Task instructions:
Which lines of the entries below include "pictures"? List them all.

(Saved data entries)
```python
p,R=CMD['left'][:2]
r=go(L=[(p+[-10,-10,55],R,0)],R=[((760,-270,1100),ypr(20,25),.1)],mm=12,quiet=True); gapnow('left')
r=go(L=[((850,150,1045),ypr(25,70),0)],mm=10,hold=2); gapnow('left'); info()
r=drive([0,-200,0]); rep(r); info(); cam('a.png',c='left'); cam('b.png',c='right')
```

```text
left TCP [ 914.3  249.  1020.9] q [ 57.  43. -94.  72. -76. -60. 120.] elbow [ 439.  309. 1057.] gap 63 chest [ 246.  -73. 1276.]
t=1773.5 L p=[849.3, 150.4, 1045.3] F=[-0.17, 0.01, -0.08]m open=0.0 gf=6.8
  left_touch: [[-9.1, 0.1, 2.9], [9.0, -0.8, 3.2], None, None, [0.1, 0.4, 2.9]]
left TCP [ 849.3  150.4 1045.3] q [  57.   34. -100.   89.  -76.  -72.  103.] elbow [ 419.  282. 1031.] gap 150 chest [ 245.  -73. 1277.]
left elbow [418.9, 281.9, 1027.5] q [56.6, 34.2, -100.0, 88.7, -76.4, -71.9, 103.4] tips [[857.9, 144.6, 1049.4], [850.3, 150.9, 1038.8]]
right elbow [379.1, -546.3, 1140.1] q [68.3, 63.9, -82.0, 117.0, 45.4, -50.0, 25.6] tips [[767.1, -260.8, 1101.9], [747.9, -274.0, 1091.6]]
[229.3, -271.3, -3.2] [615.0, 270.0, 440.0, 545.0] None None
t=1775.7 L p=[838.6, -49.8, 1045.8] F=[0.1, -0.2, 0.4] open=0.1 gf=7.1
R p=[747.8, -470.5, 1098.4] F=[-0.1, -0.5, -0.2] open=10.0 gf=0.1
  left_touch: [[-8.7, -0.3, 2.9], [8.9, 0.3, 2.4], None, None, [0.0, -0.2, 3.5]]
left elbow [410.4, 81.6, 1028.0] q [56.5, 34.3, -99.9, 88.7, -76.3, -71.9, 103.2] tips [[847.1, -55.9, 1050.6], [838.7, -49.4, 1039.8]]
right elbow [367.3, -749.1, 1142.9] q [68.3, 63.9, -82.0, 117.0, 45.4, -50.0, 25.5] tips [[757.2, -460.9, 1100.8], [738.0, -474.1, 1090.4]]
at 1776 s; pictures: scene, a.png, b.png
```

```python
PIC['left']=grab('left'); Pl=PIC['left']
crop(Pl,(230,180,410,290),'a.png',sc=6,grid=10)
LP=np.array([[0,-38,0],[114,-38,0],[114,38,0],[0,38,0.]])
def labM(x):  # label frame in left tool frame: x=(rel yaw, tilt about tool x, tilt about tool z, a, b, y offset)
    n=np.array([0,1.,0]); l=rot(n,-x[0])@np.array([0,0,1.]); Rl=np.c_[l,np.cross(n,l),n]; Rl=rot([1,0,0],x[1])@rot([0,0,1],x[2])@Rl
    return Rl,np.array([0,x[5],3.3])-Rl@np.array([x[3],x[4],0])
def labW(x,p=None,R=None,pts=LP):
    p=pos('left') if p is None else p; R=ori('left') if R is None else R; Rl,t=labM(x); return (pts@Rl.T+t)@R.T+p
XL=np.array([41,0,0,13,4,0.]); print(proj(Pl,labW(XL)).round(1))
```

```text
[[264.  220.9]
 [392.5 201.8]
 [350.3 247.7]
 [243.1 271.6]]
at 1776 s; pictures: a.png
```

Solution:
at 1776 s; pictures: scene, a.png, b.png
at 1776 s; pictures: a.png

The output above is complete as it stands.